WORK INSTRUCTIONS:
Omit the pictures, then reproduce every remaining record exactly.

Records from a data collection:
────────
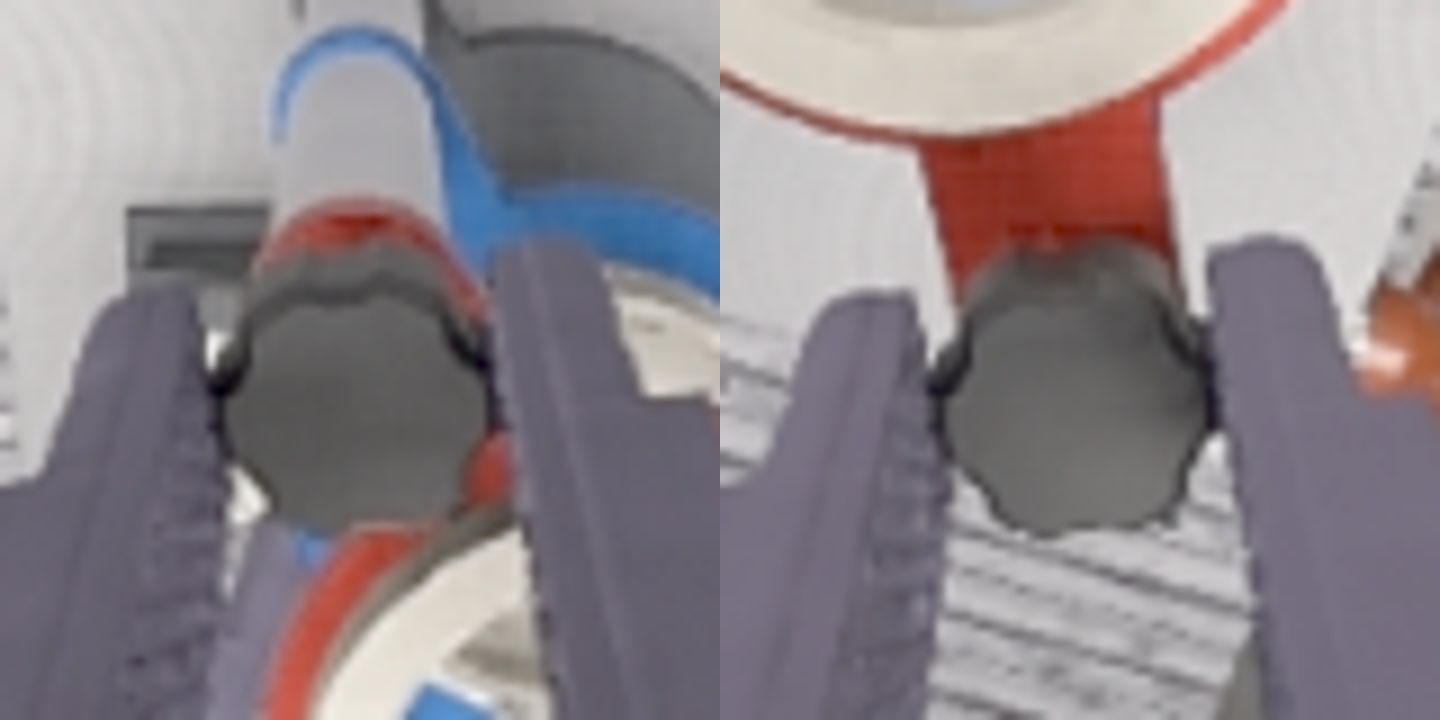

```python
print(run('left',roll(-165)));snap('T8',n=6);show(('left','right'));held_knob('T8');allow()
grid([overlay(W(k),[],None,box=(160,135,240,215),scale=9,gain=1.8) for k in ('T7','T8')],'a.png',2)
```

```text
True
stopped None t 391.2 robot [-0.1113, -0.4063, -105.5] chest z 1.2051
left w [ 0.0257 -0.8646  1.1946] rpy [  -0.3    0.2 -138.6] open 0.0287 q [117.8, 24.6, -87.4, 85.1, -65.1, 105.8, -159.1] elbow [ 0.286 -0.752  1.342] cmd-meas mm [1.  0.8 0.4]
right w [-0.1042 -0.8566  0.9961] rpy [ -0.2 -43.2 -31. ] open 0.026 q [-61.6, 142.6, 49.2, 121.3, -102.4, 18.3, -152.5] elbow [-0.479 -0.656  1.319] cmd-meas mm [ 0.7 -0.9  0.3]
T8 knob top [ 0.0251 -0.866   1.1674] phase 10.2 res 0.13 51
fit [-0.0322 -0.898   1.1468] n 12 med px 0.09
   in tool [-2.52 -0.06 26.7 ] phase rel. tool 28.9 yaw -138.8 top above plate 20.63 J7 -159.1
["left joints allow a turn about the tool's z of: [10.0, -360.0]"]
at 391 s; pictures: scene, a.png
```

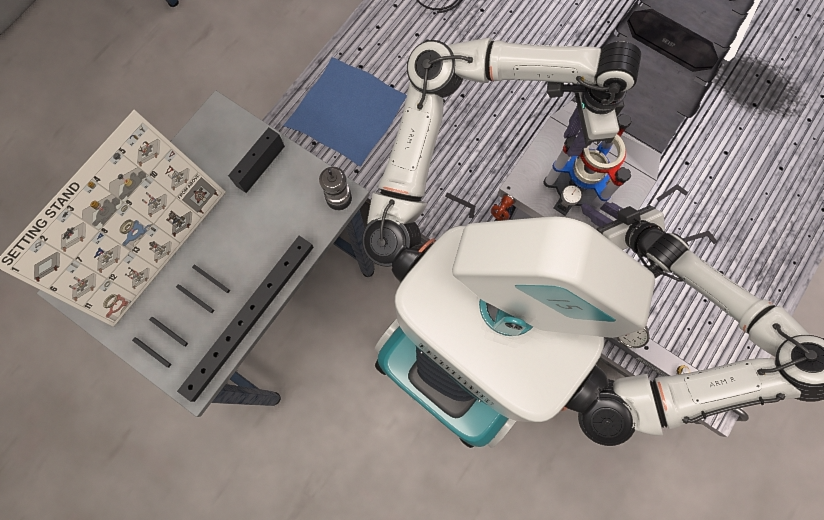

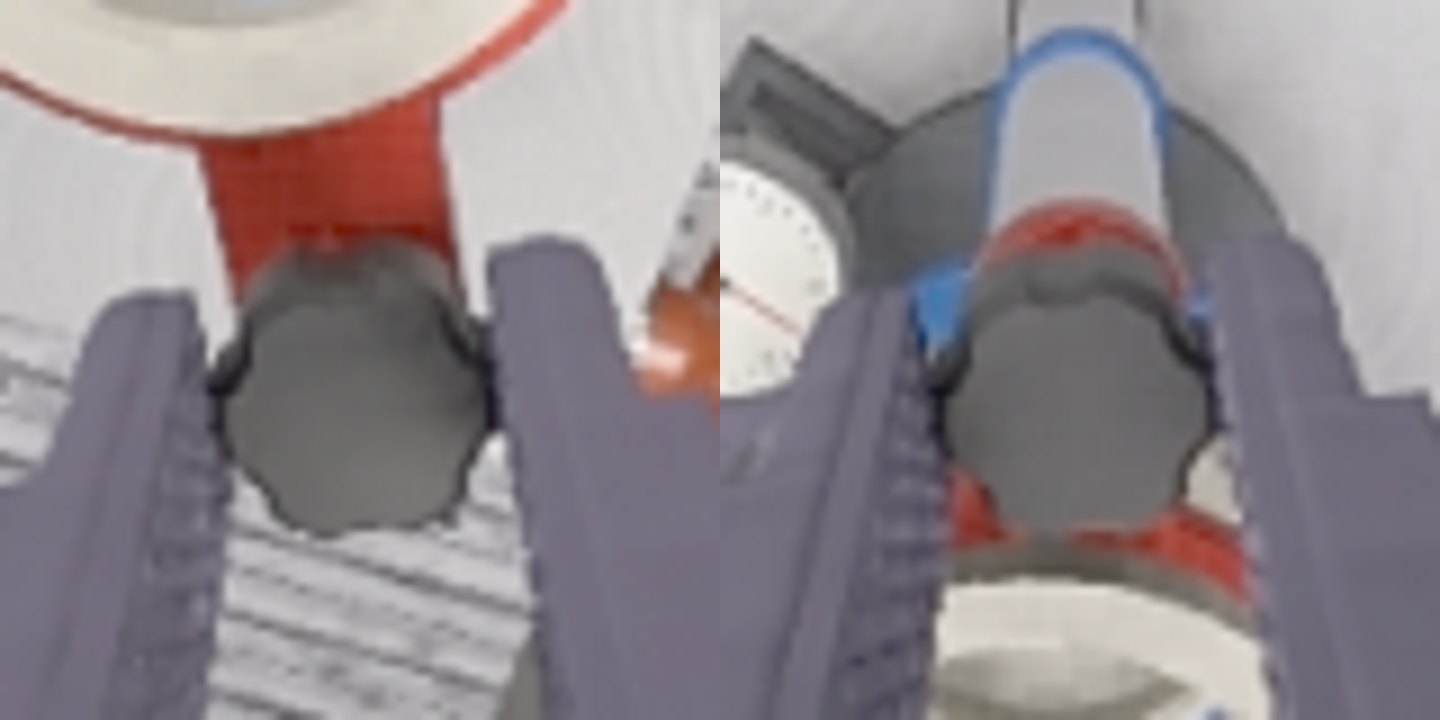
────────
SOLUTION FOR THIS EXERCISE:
```python
print(run('left',roll(-165)));snap('T8',n=6);show(('left','right'));held_knob('T8');allow()
grid([overlay(W(k),[],None,box=(160,135,240,215),scale=9,gain=1.8) for k in ('T7','T8')],'a.png',2)
```

```text
True
stopped None t 391.2 robot [-0.1113, -0.4063, -105.5] chest z 1.2051
left w [ 0.0257 -0.8646  1.1946] rpy [  -0.3    0.2 -138.6] open 0.0287 q [117.8, 24.6, -87.4, 85.1, -65.1, 105.8, -159.1] elbow [ 0.286 -0.752  1.342] cmd-meas mm [1.  0.8 0.4]
right w [-0.1042 -0.8566  0.9961] rpy [ -0.2 -43.2 -31. ] open 0.026 q [-61.6, 142.6, 49.2, 121.3, -102.4, 18.3, -152.5] elbow [-0.479 -0.656  1.319] cmd-meas mm [ 0.7 -0.9  0.3]
T8 knob top [ 0.0251 -0.866   1.1674] phase 10.2 res 0.13 51
fit [-0.0322 -0.898   1.1468] n 12 med px 0.09
   in tool [-2.52 -0.06 26.7 ] phase rel. tool 28.9 yaw -138.8 top above plate 20.63 J7 -159.1
["left joints allow a turn about the tool's z of: [10.0, -360.0]"]
at 391 s; pictures: scene, a.png
```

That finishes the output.